こんにちは。今回は 「Kinera Celest Plutus Beast」です。中華イヤホンメーカー「Kinera」のサブブランドのひとつとして優れたコストパフォーマンスでスペックやデザイン面などで個性的な製品を相次いでリリースしている「Celest」ラインのアンダー100ドル級モデルで、美しいフェイスカバーを備えた3Dプリントシェルに独自のSPD(角形平面ドライバー)+高域用BA+BC(骨伝導ドライバー)によるトライブリッド構成を採用。骨伝導によるパワフルな低域が特徴的なモデルですね。
■ 製品概要と購入方法について
「Kinera」は2011年に設立された自社でBAドライバーの製造を行う規模の製造メーカーのひとつで、自社ブランドの「Kinera」としては2016年に最初のイヤホンをリリースすることでスタートしています。その後急速にラインナップを拡充し、マニアの間で幅広く認知されるようになりました。同社では「Kinera」のほかハイエンド向けの「Kinera Imperial」と姉妹ブランドの「QoA」といったブランドで製品を展開しています。そして2022年に新たなブランドとして「Celest」をスタート。自社開発の「SPD(Square Planar Driver)」ドライバーを搭載するなど低価格ながら最新技術を織り込み、中国の古代神話になぞらえた製品展開で注目を浴びています。
今回の「Kinera Celest Plutus Beast」は「Celest」ブランドでは定番となった角形平面ドライバー「SPD」の第2世代ユニットと10mm 骨伝導ドライバー ユニット、高性能バランスド・アーマチュア(BA)ドライバーによる「SPD+BA+BC」のトライブリッド構成を採用しています。
「Kinera Celest Plutus Beast」のドライバー構成は、カスタマイズされた「10mm 骨伝導ドライバー」 ユニット、1基のバランスド アーマチュア(BA)ドライバー ユニット、そして特許取得済みの音響構造設計を備えた第2世代の角形平面ドライバー (SPD)ユニットによる、独自に開発された「SPD+BA+BC」のトライブリッド構成を採用しています。ベースとして第2世代のSPDドライバーがフルレンジで駆動し、高域用のBAドライバーは優れた伸びを示す鮮明な高周波レスポンスを、新しい骨伝導ドライバー低域を強化し、より物理的でより正確なレスポンスを提供します。
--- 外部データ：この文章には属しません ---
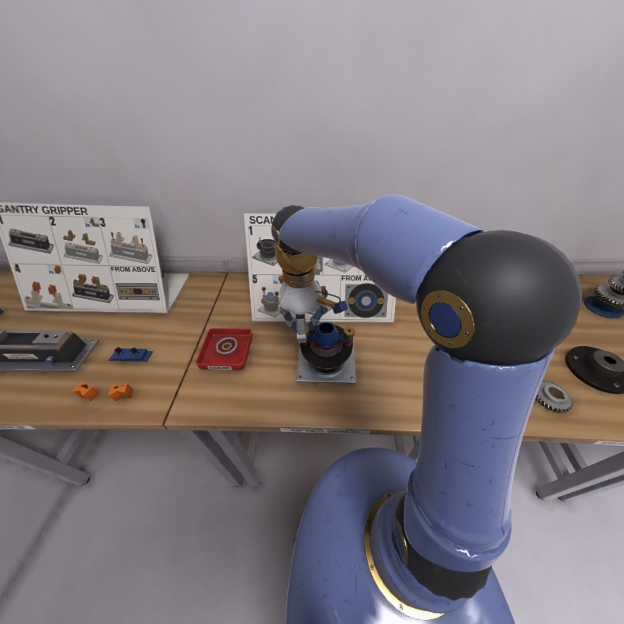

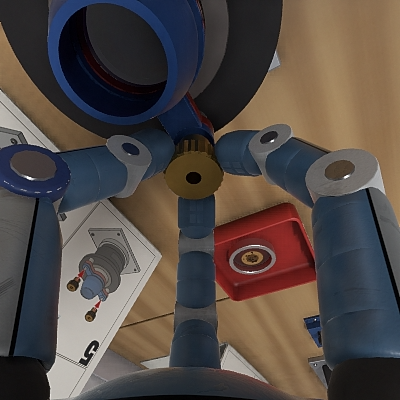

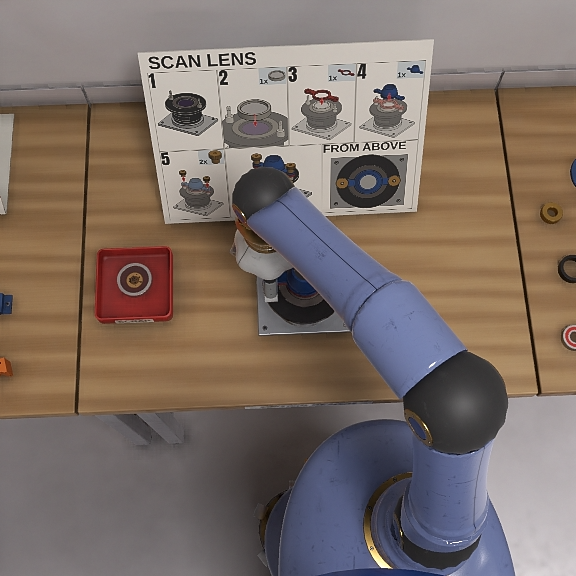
「Kinera Celest Plutus Beast」のシェルはHeyGearsの高精細3Dプリント技術により成型されており、フェイスカバーは手描きにより美しく豪華な仕上がりになっています。フェイスデザインは「ダズリング ゴールド」と「ダイヤモンド ブルー」の 2つのカラーバリエーションから選択できます。
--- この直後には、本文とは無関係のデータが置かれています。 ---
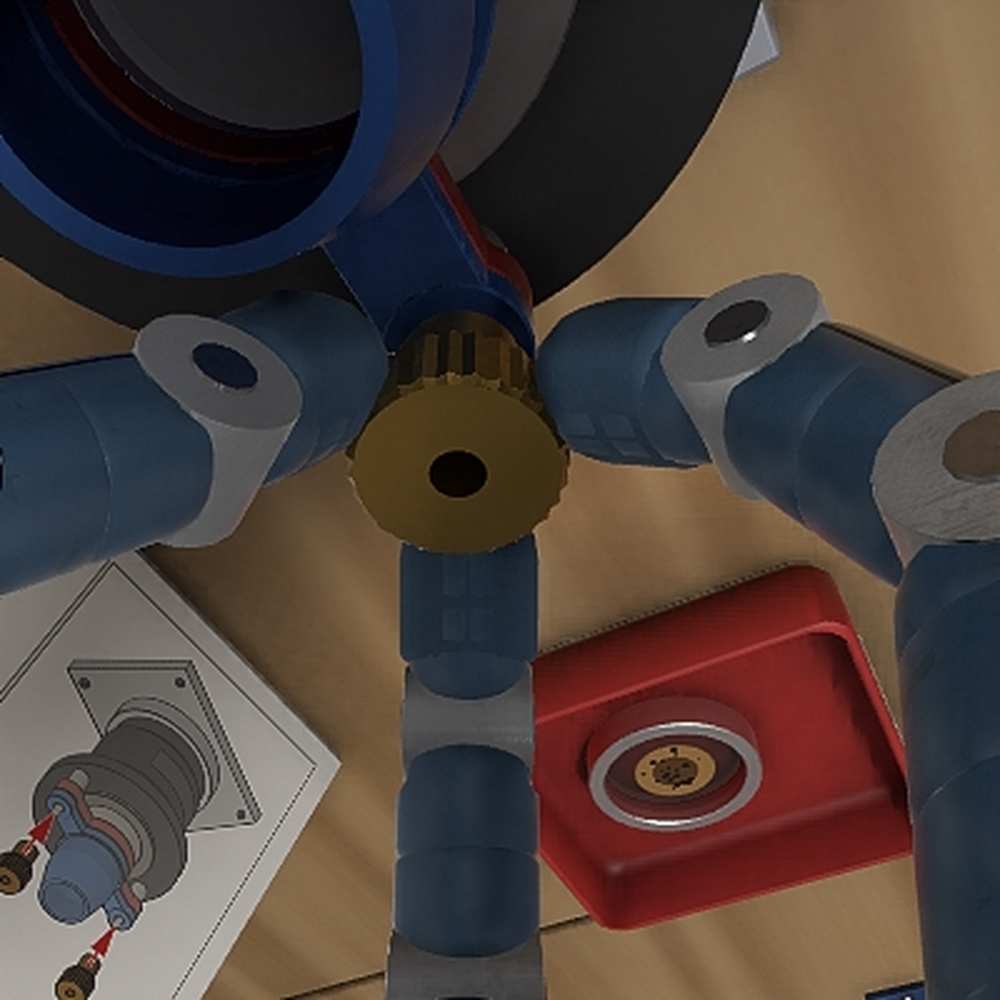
「Kinera Celest Plutus Beast」の購入はHiFiGoの直営店またはアマゾンにて。
価格は89.00ドル、アマゾンでは13,536円です。
HiFiGo(hifigo.com): Kinera Celest Plutus Beast
Amazon.co.jp(HiFiGo): Kinera Celest Plutus Beast
■ サウンドインプレッション
「Kinera Celest Plutus Beast」の音質傾向は骨伝導らしい深みのある低域が印象的で、同時に高域用のBAがV字のバランスを取るためにやや派手めになります。骨伝導ドライバーの場合は直接振動を耳に伝えるため、いわゆるf値の測定結果などではあまり反映されない場合も多いですが、印象としてはかなり低域強めメリハリ強めのドンシャリ傾向に感じられます。また感度は108dB/mWと一般的なものの、インピーダンス8Ωとかなり低く、SPD(角形平面ドライバー)を搭載しているわりに相当敏感な印象のイヤホンです。駆動力のあるアンプやDAPではローゲインでもかなりメリハリ強めの印象となるかもしれません。長時間のエージングにより若干の変化はあるようにも感じましたが、特にバランス接続では中音域の凹みが大きく、SPDによる中音域はやや鳴りを潜める印象もあります。
そのため今回4.4mmタイプのケーブルで届きましたが、あえて3.5mmのシングルエンドに変換して聴く方が各ドライバーの特徴がより感じられ、バランス的にも好印象でした。小型のオーディオアダプターで小音量で聴く場合を除き、「Kinera Celest Plutus Beast」についてはシングルエンドを選択した方が良さそうですね。
「Kinera Celest Plutus Beast」の高域は、BAらしい硬質でスッキリした印象の音を鳴らします。4.4mmケーブルを選択しバランス接続するとやや鋭さも強調され派手さを感じますが、刺さり等はある程度コントロールされている印象。3.5mmシングルエンドでは過度にゲインを上げなければギラつきは適度に抑えられ直線的な伸び感のある音になります。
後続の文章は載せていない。